Delek Group’s water desalination company will build and operate a new facility in the Western Galilee by Davar

by time news

IDE Technologies will build and operate a new desalination plant in the Western Galilee

| Erez Raviv, Devar News

IDE Technologies, which is owned by Delek Group (TASE:), will build and operate a new desalination facility in the Western Galilee. The inter-ministerial tender committee for seawater desalination jointly with the ministries of finance, energy, the water authority and the Inbal company, headed by Amit Marzai, director of the infrastructure and PPP projects unit at the Accountant General, today (Thursday) chose the company as the winner of the PPP tender for financing, construction, operation and maintenance for 25 years of the facility the new

The facility will join the ranks of the desalination facilities currently existing in Israel that were established in the last two decades using the PPP method. The facility is expected to increase the production capacity of desalinated water by about 13% and will enable the connection of the northern region to the national water system. The construction works of the desalination facility will begin as early as the beginning of 2023, and will last approximately two and a half years, with the water supply from the facility expected to begin in 2025.

The Western Galilee facility, which will be located north of Nahariya, will be the seventh desalination facility in Israel, with an output of 100 million cubic meters of water per year. Today, about 65% of domestic and industrial consumption in Israel is from desalinated water. Upon completion of its construction, the total water production from the desalination facilities will be 895 cubic meters per year, which is about 90% of the total consumption of benign water in the economy for the home and industry.

In addition to the importance of adding water in light of the expected increase in water consumption resulting from demographic growth, there is an importance in connecting the northern region to the national water system, which until now has relied mainly on borehole water, the production of which is expected at least due to dehydration and due to climate changes in the coming years.
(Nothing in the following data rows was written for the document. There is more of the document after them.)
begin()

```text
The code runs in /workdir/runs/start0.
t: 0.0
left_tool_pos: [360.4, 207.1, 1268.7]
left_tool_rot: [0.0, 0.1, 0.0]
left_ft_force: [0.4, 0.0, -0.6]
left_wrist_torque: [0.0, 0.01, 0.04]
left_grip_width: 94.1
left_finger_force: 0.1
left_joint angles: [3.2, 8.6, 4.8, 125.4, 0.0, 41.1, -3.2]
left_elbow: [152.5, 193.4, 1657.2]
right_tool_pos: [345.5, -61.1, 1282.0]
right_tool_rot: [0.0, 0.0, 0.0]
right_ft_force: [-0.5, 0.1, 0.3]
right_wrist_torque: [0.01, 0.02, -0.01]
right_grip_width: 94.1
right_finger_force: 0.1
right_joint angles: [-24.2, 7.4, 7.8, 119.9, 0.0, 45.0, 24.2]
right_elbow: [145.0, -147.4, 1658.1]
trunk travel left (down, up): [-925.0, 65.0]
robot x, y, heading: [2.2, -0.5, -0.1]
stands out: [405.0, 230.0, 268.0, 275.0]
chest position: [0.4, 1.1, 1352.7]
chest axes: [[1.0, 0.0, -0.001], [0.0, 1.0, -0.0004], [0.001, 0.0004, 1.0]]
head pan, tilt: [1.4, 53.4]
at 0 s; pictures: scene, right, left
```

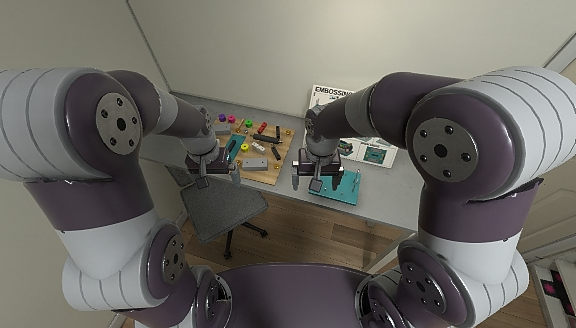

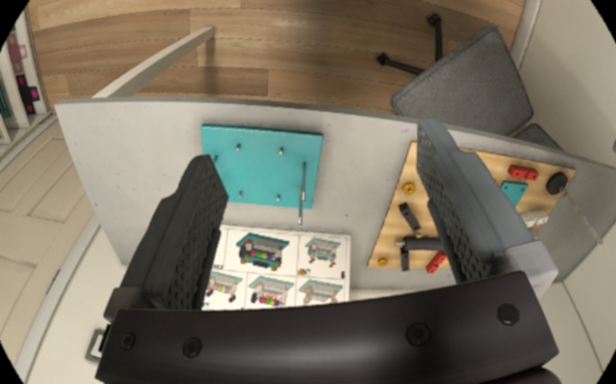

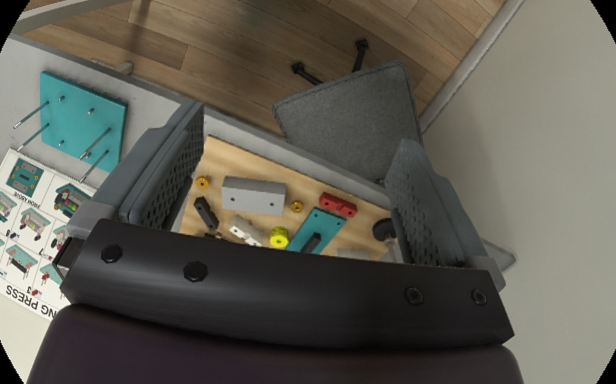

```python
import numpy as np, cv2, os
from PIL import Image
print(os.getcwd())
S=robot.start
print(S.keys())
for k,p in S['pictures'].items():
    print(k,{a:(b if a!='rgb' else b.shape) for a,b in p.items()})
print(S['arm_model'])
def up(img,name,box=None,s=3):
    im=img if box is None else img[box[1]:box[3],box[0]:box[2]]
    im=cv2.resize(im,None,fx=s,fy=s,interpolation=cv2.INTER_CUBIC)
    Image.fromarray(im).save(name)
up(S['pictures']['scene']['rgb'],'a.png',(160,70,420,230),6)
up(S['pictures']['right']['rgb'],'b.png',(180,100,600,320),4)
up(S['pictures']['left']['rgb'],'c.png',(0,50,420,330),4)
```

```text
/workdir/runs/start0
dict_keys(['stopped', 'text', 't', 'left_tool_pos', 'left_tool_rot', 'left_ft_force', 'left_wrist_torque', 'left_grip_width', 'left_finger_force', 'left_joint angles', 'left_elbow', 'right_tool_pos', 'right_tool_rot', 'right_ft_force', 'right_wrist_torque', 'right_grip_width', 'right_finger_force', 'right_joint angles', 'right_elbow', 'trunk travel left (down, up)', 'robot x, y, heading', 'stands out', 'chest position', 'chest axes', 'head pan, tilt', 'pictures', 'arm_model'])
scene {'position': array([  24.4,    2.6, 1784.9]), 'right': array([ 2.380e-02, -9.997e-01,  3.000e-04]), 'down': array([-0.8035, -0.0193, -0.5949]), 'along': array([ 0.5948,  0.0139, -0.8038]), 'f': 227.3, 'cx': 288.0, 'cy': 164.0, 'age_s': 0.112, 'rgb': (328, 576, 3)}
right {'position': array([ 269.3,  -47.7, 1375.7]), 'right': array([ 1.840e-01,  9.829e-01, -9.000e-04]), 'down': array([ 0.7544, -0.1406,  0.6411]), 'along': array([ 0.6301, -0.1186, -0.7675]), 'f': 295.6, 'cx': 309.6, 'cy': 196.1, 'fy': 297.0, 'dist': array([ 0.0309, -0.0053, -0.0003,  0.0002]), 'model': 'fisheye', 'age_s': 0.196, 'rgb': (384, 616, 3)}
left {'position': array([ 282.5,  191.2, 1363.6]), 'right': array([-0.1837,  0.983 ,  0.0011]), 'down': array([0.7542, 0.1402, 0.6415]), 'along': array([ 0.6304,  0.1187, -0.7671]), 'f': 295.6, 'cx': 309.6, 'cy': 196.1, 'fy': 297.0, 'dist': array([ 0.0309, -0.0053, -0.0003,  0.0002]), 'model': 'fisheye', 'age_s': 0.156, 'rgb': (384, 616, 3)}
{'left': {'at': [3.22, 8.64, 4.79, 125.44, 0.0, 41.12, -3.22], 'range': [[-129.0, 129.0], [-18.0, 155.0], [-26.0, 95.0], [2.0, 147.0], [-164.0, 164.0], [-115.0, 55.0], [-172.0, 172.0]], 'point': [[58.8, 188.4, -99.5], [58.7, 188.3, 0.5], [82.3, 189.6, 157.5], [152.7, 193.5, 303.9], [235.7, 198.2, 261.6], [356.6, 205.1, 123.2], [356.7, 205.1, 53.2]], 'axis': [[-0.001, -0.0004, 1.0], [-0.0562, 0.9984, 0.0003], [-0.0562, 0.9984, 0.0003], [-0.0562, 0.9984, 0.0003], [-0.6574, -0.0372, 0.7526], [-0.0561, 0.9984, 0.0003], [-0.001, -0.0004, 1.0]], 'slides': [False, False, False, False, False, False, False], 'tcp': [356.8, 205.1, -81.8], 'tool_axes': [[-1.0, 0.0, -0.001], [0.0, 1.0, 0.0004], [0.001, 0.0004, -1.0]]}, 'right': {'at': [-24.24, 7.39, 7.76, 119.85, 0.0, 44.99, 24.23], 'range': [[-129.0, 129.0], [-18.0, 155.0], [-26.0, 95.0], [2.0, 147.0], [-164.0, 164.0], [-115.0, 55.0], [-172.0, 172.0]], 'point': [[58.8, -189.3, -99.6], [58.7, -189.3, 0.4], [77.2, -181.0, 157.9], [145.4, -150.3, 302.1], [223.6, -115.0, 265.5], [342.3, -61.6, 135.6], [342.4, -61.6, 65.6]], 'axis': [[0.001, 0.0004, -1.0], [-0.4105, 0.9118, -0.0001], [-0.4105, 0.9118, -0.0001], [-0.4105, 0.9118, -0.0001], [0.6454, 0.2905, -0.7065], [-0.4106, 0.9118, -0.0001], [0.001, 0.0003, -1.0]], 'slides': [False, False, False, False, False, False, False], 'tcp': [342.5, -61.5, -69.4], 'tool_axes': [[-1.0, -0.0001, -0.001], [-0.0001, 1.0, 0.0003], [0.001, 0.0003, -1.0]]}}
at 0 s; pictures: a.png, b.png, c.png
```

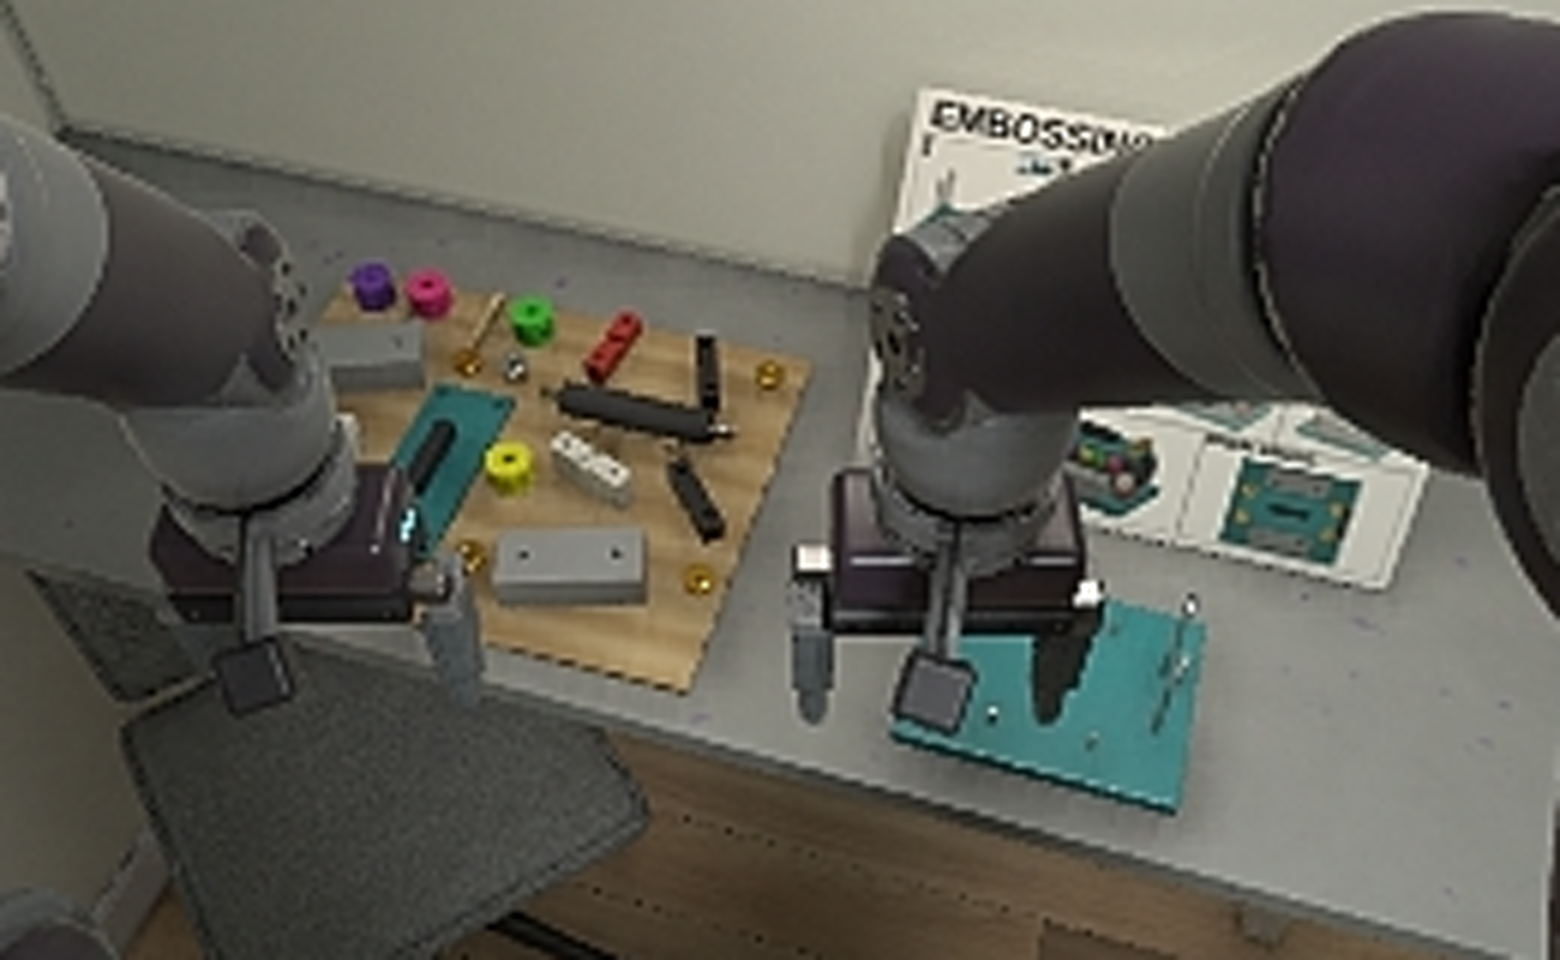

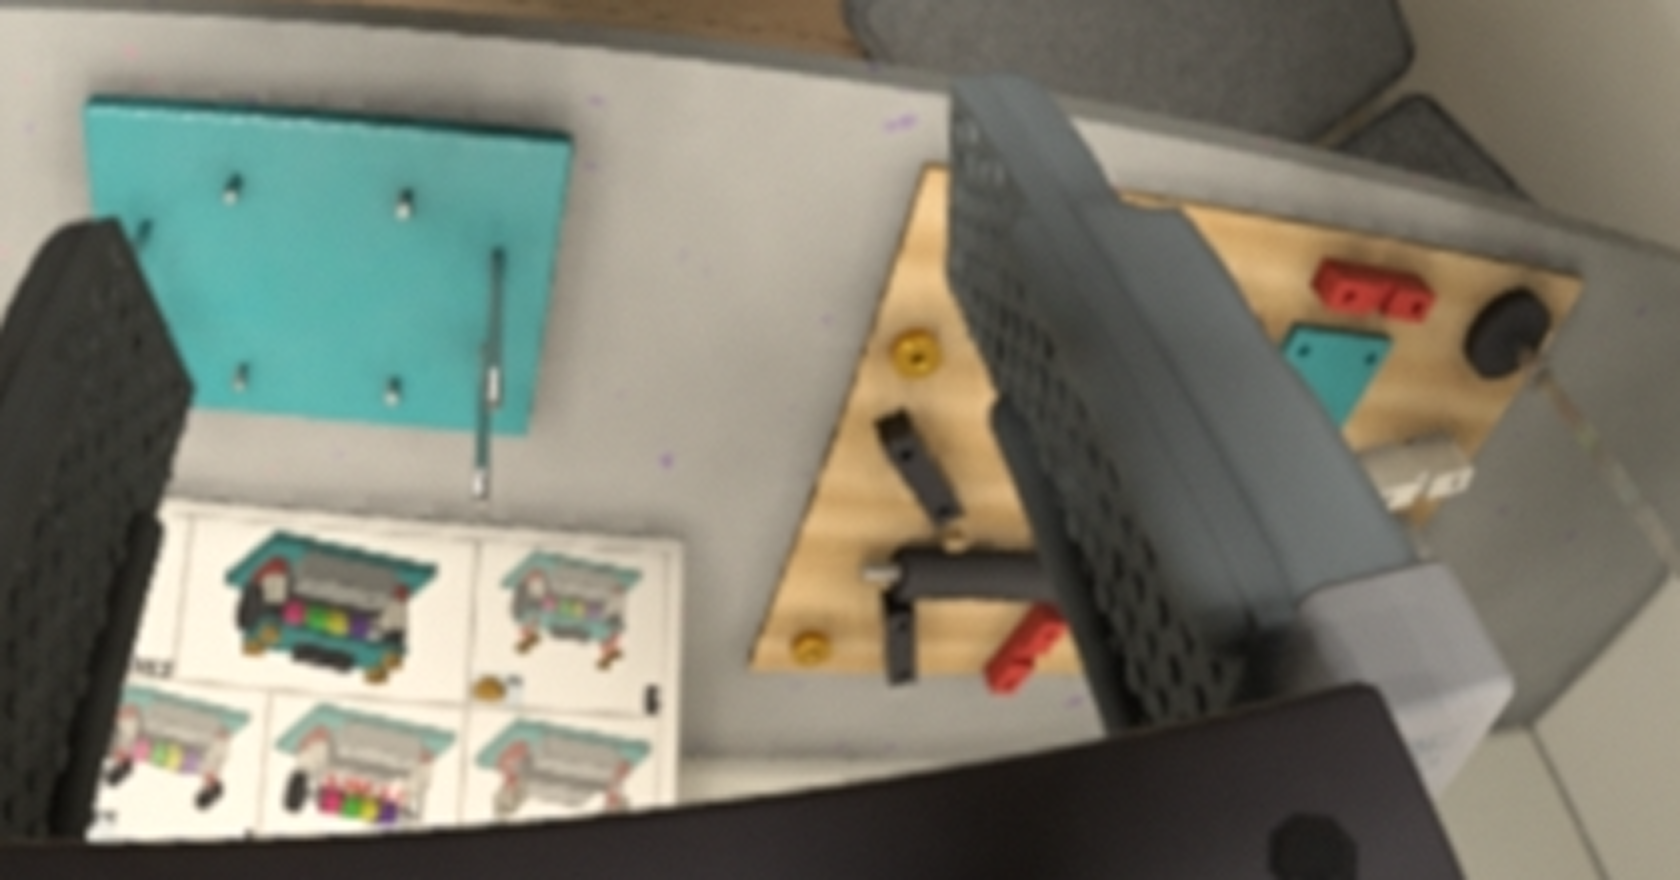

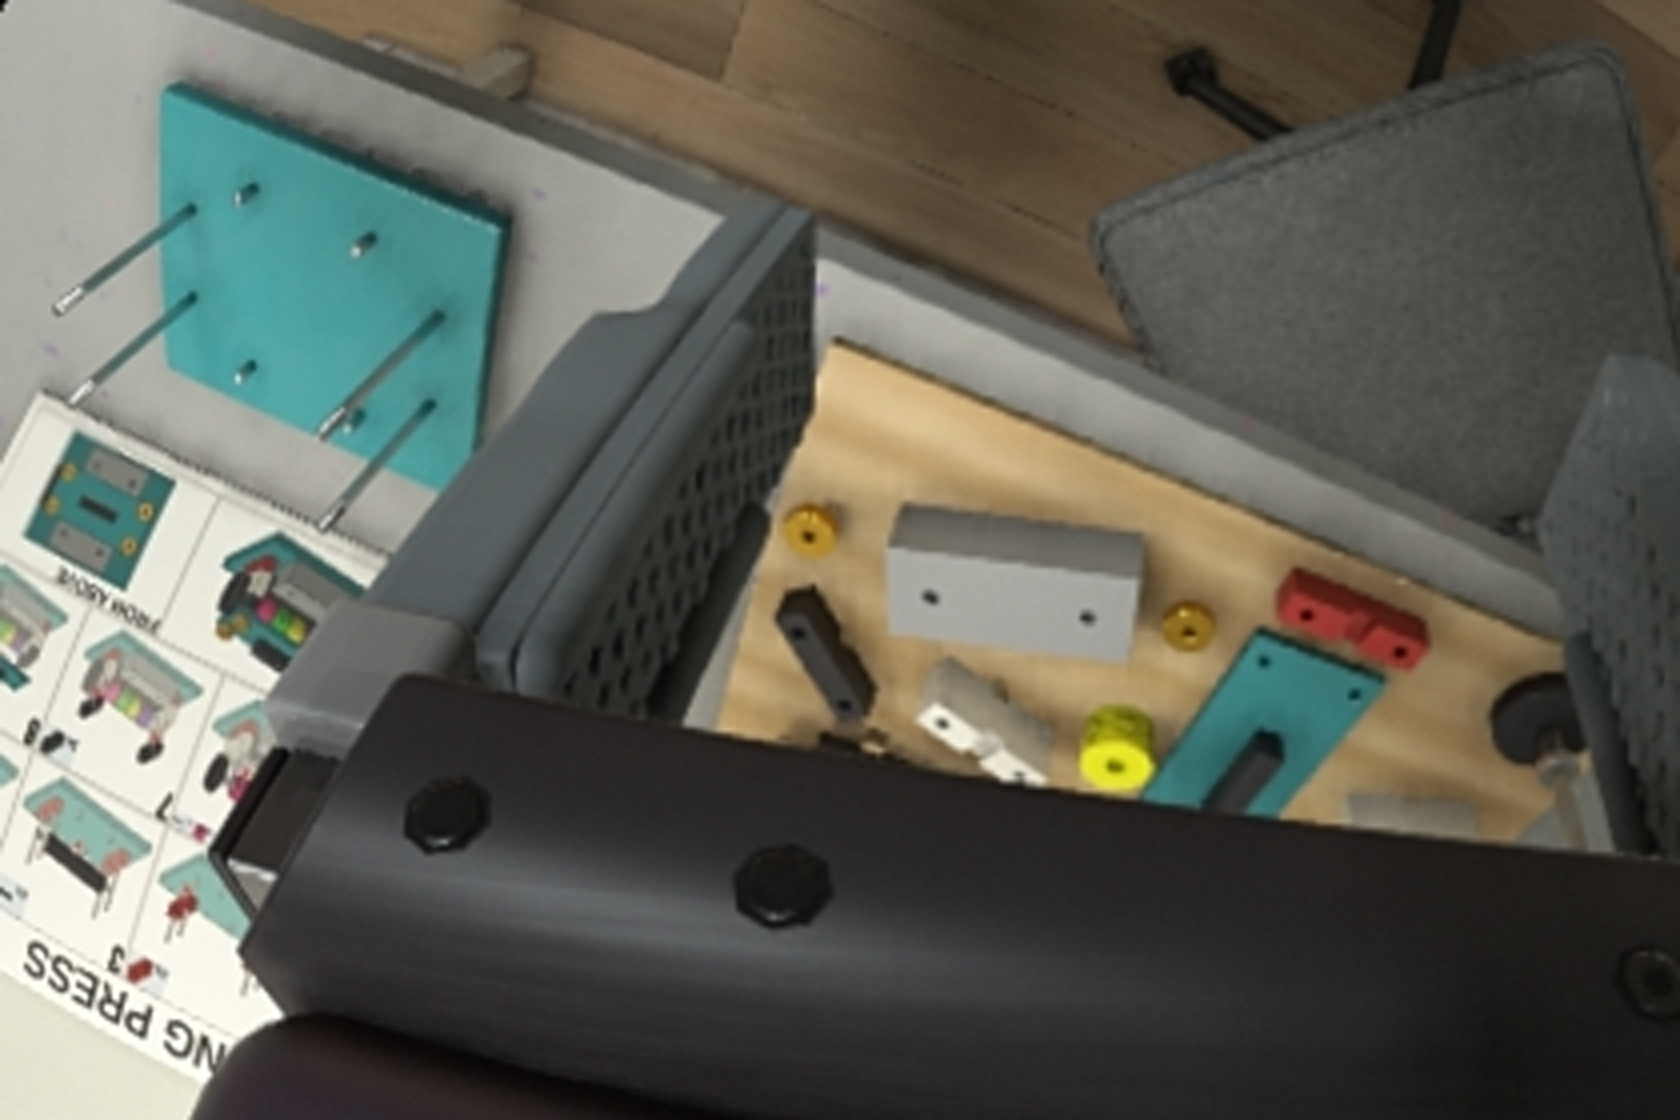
IDE Technologies previously established and operated the desalination facilities in Hadera, and in Shurk 1, which it sold in order to compete in tenders for the construction of the new desalination facilities in Shurk 2, which it won in 2020, and the facility in the Western Galilee which it won now. In 2019, it was discovered that IDE and Hutchison, who operated Sorek 1, violated the concession agreement and for a year and a half provided the state with desalinated water at a salinity level that exceeded the threshold defined in the agreement between the state and the concessionaire – but this did not prevent them from winning the two new tenders.